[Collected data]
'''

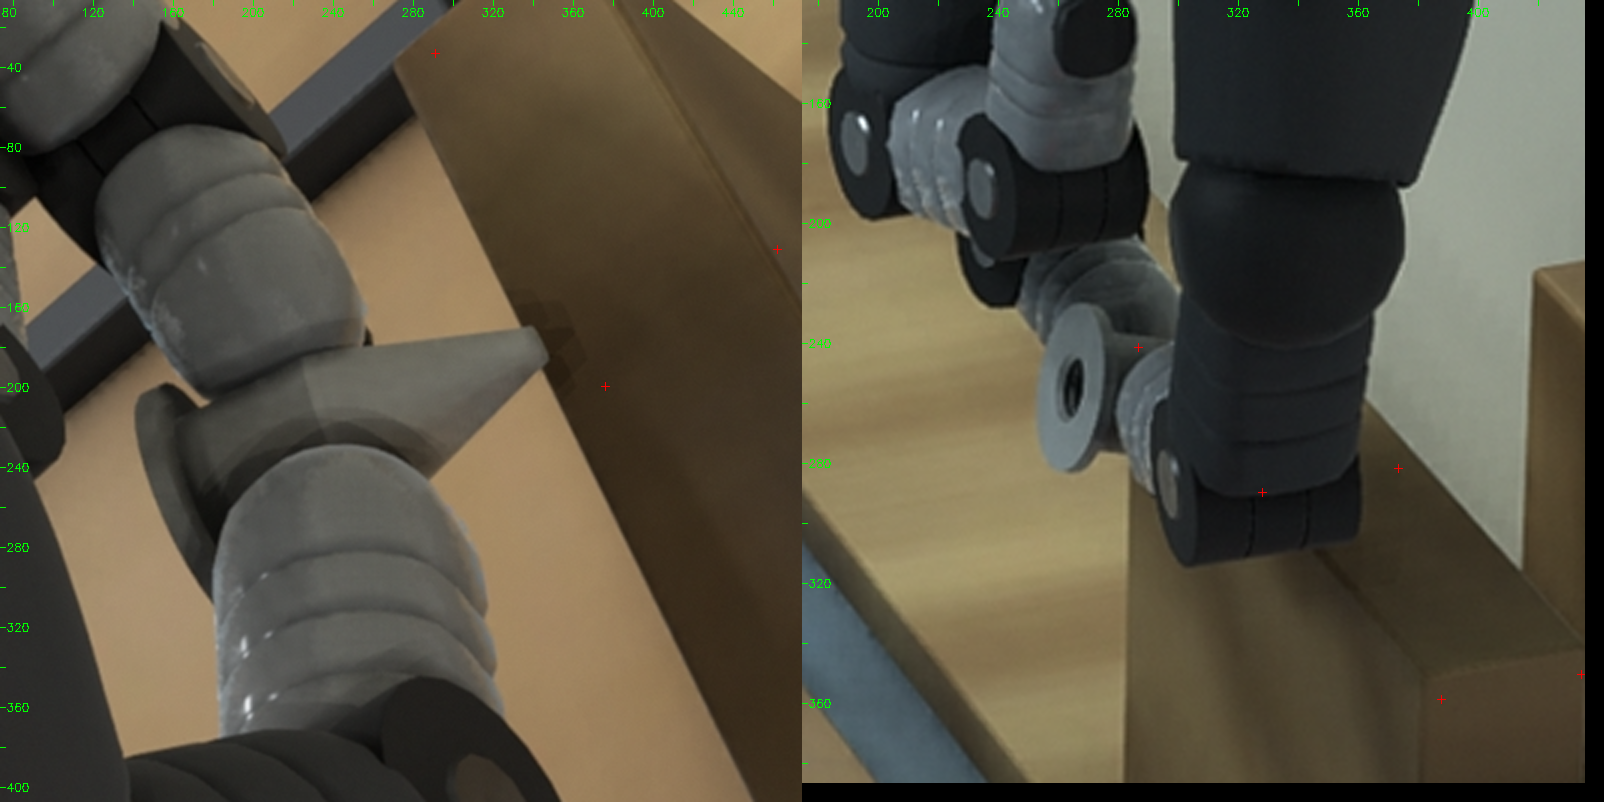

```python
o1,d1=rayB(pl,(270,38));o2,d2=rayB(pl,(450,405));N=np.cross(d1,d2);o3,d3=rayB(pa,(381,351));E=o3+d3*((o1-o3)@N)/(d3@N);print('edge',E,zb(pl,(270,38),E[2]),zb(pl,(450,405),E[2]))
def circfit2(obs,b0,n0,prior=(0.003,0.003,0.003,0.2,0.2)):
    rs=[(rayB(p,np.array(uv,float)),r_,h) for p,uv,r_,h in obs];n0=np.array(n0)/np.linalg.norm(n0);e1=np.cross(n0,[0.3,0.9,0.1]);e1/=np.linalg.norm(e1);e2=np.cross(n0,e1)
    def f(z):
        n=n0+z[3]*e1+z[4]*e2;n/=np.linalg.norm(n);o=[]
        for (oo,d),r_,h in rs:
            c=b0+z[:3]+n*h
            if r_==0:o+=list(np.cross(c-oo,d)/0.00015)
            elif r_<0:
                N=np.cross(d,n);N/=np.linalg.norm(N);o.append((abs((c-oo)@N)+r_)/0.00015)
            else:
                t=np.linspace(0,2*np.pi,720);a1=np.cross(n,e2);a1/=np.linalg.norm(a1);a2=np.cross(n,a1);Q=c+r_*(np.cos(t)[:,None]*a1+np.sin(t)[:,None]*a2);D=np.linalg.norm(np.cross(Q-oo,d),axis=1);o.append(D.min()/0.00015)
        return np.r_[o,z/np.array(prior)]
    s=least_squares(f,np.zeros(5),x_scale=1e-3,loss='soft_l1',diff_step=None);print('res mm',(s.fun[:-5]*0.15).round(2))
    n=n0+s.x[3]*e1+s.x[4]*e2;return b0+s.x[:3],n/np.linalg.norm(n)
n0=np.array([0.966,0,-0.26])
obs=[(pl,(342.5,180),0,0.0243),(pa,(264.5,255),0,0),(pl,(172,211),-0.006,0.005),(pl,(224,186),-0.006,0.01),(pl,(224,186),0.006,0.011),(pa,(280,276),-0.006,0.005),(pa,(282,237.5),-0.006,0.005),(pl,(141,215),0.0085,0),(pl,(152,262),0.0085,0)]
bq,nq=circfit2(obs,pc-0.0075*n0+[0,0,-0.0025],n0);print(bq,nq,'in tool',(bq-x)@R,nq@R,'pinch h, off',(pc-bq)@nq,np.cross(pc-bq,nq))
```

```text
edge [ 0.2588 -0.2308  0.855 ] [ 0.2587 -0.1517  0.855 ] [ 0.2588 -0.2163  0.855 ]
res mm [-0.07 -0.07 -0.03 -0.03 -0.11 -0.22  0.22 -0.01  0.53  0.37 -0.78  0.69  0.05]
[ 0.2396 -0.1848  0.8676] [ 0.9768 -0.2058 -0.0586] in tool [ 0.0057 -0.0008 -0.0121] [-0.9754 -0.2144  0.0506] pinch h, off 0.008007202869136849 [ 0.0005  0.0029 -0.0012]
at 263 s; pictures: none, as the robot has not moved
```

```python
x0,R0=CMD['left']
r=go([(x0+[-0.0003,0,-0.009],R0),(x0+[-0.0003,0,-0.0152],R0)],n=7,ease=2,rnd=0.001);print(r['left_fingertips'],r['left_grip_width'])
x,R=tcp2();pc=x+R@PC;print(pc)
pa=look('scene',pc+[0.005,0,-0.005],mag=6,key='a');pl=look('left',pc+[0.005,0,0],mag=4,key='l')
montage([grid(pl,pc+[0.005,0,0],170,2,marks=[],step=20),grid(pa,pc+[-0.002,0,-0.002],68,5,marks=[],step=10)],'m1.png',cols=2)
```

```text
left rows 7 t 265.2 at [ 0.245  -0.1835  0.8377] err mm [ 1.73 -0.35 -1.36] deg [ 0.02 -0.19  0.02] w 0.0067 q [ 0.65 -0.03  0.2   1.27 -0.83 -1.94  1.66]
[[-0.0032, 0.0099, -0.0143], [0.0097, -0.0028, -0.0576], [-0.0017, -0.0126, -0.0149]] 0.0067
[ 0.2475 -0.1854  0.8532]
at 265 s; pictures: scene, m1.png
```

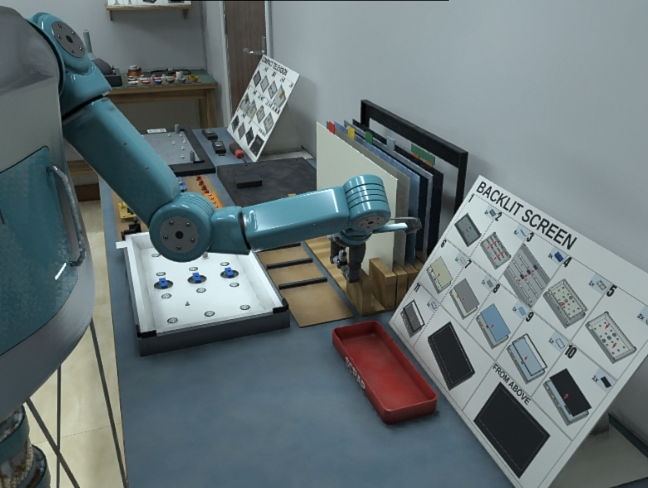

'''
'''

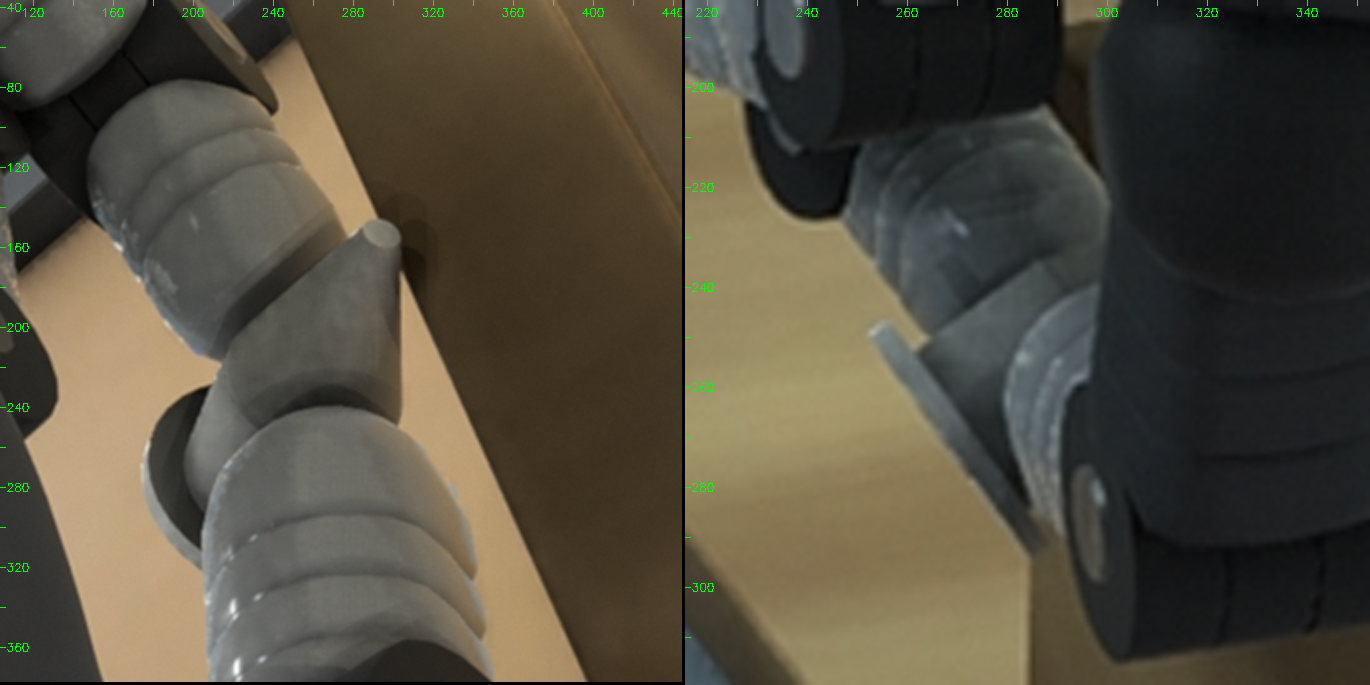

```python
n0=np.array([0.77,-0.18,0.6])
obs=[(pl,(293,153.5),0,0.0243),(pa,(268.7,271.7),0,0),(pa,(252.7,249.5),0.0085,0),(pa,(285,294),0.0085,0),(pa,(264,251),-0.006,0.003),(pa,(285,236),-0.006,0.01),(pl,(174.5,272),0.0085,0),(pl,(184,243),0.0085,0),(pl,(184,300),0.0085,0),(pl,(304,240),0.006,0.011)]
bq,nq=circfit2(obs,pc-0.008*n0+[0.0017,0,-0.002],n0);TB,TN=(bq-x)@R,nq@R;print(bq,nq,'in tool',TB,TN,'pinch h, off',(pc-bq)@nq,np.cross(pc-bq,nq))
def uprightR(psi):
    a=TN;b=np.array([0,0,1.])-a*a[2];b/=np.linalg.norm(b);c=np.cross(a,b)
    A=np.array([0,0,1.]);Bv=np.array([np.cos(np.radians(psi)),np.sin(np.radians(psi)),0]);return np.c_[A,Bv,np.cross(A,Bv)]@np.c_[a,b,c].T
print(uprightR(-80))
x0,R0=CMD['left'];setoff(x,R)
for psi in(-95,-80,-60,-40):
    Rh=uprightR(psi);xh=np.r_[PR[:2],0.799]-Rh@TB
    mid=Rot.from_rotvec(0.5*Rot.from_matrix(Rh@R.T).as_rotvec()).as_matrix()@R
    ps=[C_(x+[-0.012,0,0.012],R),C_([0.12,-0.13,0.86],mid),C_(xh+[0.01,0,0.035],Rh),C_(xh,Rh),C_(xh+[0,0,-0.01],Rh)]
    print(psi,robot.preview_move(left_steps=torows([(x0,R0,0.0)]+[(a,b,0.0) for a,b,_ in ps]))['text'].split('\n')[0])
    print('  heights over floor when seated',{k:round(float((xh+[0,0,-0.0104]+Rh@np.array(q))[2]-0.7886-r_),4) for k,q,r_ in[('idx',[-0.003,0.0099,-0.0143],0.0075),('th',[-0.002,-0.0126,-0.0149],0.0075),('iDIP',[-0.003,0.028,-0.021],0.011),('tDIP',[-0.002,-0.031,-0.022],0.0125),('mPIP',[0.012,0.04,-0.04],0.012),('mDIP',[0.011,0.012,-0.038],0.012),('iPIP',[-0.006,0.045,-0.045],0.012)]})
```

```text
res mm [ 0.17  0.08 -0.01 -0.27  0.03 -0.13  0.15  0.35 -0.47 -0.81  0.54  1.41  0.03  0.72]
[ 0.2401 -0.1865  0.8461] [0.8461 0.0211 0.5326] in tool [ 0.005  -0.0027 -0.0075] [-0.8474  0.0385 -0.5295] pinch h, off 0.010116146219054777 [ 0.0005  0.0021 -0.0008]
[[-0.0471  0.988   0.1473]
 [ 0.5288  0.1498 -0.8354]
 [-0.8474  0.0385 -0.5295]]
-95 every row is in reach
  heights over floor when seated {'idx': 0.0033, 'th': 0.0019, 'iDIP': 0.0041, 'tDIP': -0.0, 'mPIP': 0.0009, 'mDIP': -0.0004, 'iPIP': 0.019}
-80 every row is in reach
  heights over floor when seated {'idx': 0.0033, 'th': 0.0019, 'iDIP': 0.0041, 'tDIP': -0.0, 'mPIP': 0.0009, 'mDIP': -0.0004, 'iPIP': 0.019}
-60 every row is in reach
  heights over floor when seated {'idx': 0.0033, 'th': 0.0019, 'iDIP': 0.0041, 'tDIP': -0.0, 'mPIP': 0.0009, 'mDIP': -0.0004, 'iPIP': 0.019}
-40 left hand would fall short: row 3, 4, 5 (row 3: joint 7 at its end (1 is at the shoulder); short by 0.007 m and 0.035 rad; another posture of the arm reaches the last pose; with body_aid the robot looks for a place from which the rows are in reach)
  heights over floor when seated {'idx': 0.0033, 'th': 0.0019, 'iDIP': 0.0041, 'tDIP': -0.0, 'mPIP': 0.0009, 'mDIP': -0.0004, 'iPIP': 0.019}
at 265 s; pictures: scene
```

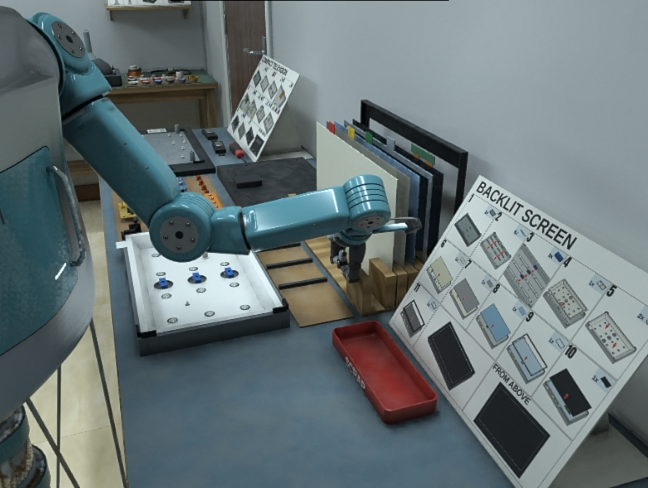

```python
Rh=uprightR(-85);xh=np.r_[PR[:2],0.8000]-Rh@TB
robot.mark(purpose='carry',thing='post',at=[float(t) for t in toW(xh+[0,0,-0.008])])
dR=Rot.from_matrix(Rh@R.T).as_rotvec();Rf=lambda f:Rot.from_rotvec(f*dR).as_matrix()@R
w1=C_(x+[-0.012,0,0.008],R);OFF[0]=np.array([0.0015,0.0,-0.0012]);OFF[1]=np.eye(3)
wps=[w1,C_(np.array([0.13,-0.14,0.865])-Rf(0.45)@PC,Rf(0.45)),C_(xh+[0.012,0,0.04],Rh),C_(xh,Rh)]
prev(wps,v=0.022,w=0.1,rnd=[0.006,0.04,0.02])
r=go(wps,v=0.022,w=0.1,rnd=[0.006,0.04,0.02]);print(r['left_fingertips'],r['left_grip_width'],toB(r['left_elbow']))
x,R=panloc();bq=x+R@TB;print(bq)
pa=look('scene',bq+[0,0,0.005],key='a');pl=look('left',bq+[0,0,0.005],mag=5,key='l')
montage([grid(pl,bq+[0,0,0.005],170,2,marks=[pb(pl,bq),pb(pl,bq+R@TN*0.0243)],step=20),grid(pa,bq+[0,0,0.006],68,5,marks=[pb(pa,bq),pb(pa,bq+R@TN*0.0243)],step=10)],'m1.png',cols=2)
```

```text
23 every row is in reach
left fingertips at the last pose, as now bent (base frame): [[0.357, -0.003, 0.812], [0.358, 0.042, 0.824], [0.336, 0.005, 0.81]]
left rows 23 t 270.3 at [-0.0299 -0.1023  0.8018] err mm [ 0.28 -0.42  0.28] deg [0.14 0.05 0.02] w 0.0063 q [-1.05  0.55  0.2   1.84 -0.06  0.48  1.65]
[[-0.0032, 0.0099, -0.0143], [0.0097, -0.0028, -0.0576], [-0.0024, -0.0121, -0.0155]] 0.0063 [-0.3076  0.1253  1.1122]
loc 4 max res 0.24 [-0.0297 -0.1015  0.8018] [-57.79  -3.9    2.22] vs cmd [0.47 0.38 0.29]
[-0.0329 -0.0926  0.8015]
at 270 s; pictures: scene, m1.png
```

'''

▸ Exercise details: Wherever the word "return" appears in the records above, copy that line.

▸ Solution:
        return np.r_[o,z/np.array(prior)]
    n=n0+s.x[3]*e1+s.x[4]*e2;return b0+s.x[:3],n/np.linalg.norm(n)
    A=np.array([0,0,1.]);Bv=np.array([np.cos(np.radians(psi)),np.sin(np.radians(psi)),0]);return np.c_[A,Bv,np.cross(A,Bv)]@np.c_[a,b,c].T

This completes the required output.